Nina Totenberg
The U.S. Supreme Court has turned away a challenge to New York state’s vaccine mandate for health care workers — a mandate that provides no exceptions for religious objectors. The vote was 6-3.
This was the second time the court has refused to block such a state vaccine mandate for health care workers. As in an earlier case from Maine, New York provides only one exemption from the mandate, and that is a narrow medical exemption for those who have suffered a severe allergic reaction after a previous dose of the vaccine or a component of the COVID-19 vaccine.

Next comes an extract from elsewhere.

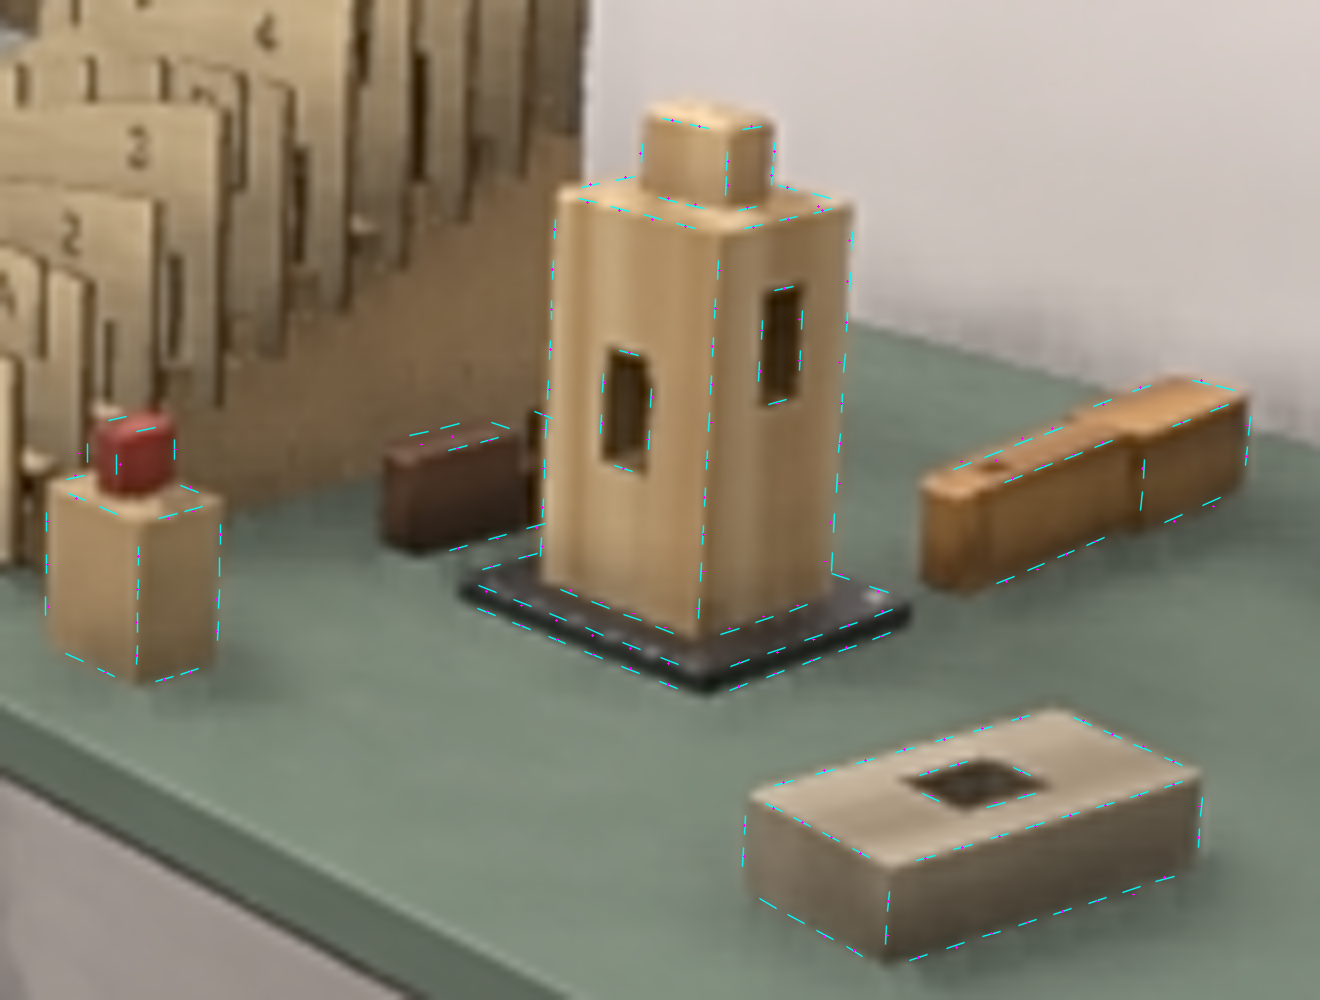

That is the standard recommended by the CDC after finding that vaccines are safe for immunocompromised people, pregnant women and people with underlying conditions.
The six-justice majority included the court’s three liberals and three of its conservative justices, too — Justices Brett Kavanaugh, Amy Coney Barrett and Chief Justice John Roberts.
They wrote no opinion, simply turning aside an emergency request asking the court to block the law.
New York, like Maine before it, argued that the whole purpose of the mandate is to require high levels of compliance in order to protect patients from contagion and to stanch the pandemic as new variants arise.
The effectiveness of broad mandates like this are perhaps best illustrated by a spreadsheet provided by the city of New York. It shows that before the mandate 60% of those working for the Fire Department were vaccinated. As of this week, the percentage was 94%.
In its brief, the state noted that the COVID-19 vaccination rules are the same as preexisting vaccine requirements for measles and rubella that have been in effect for decades.
The state agreed that where possible, federal law requires employers to provide reasonable accommodations for religious objectors, but it noted that does not require employers to offer objectors their preferred accommodation — namely a blanket religious exemption allowing them to continue working at their current positions unvaccinated.
Dissenting were Justices Clarence Thomas, Neil Gorsuch and Samuel Alito. Gorsuch, writing for himself and Alito, maintained that religious objectors are ineligible for unemployment compensation and that the state mandate “exudes suspicion of those who hold unpopular religious beliefs.”